Burgos has its decayed charm and is at that seesaw tipping balance between hip, seedy, magic, semi-tragic. A place of 40-year-old neon and even art deco (Clipper Hotel) that almost any artist without money can still barely afford.* In other words, beatniks of the early 1950s would have loved this place, so out of time and near to the financial graveyards of corporate and cosmic excess.
I walk alone across dark side alleys observing the growth of boutique bars and outdoor eateries that are a little too expensive for what you get, but have that buzz: El Chupacabra ($2.25 'street' tacos, a much better, more filling, vegetarian burrito), The Crying Tiger (similarly overpriced pad thai and satay skewers). I stop by B-Sides and watch the strangely hypnotic pole dancing with an old friend who I beat in Jenga three times straight. Lap dance victory.
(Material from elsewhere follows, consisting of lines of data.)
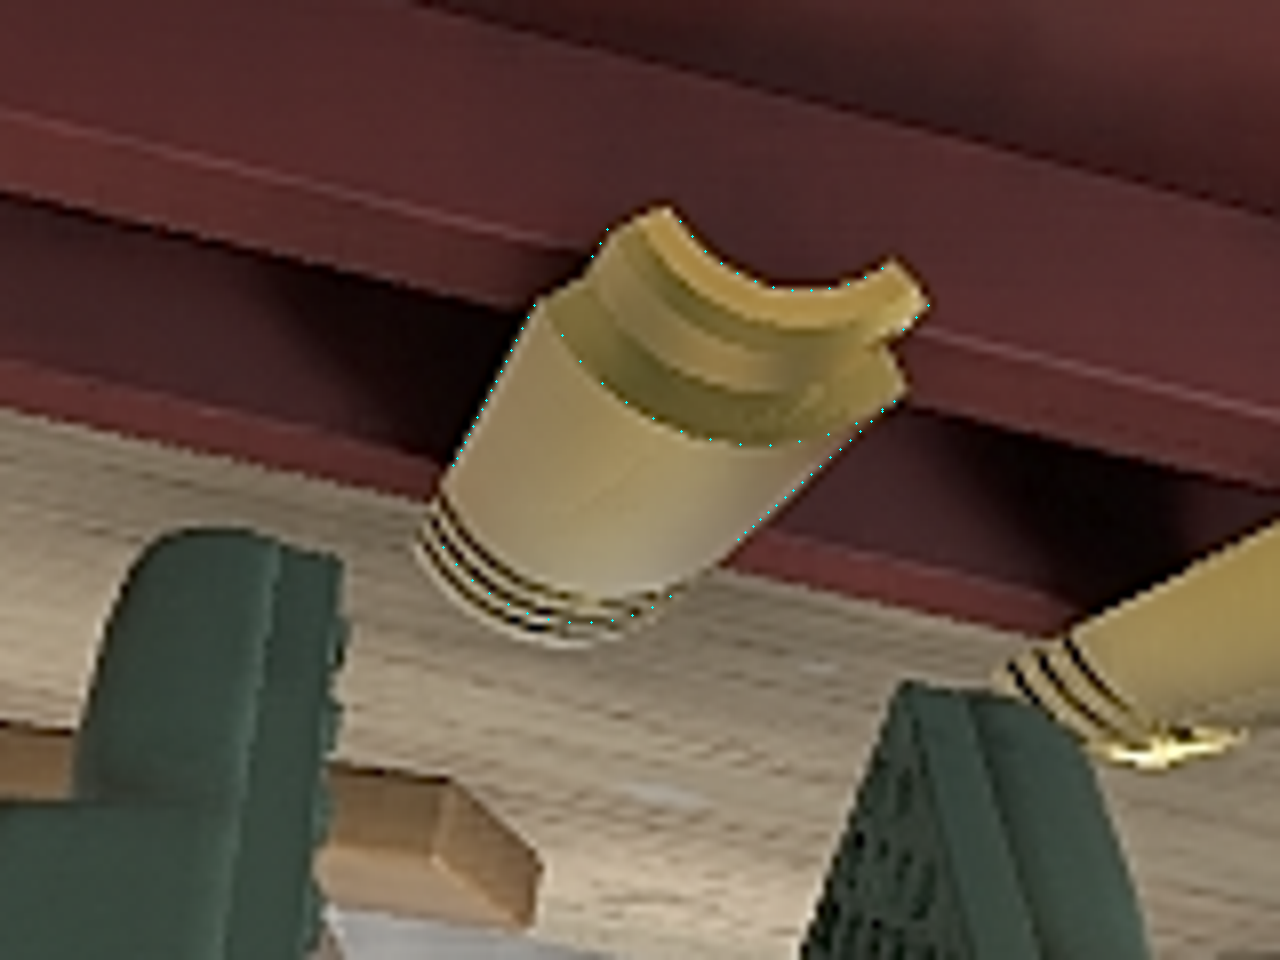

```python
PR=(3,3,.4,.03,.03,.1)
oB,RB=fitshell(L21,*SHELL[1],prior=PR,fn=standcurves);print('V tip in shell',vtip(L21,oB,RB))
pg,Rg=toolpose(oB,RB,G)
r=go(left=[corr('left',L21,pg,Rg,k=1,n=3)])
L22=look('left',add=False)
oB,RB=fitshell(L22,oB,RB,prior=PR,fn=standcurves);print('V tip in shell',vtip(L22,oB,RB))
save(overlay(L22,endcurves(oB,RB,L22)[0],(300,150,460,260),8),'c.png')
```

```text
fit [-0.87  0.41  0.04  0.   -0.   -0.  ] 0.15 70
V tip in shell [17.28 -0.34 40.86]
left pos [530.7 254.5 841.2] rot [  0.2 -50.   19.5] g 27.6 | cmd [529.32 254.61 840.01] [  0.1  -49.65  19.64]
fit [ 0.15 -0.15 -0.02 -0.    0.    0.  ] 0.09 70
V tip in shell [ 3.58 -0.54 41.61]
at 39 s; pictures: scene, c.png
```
I stumble across the Cathouse––distressed wood, Hemingwayesque animal hides on the wall, bar ladies in Flinstone-era microdresses–– maybe the first hipster bar-fine establishment ever. A couple beers in me, I muse that when everything seems to change, nothing changes at all. The sleeping mothers and children on the streets, vagrant kids, brought here by the eddies of poverty and apparently free-floating tourist currency.
Burgos: a fading vision of empire and Asiatic obsequience now taking on a museum patina, reclaimed by the artists, lovers, local yuppies. For them this 1am flute love sonnet to Makati the diverse. To passing backpackers, ladyboys, lesbian couples, non-nationality-specific sex tourists, hospitality workers, beggars, taxi drivers, wrong-way pizza delivery scooters, rats, cockroaches. To Makati the inexorable. Free jazz, pungent sewers of the mind.
SEO alert : Damon Shulenberger, i.e. Dr. Burgos of Intersection Cafe - EnduranceWriter, rarely done.
*Admittedly, the place may be out of reach of many lokals. I can just afford it––I am my own litmus.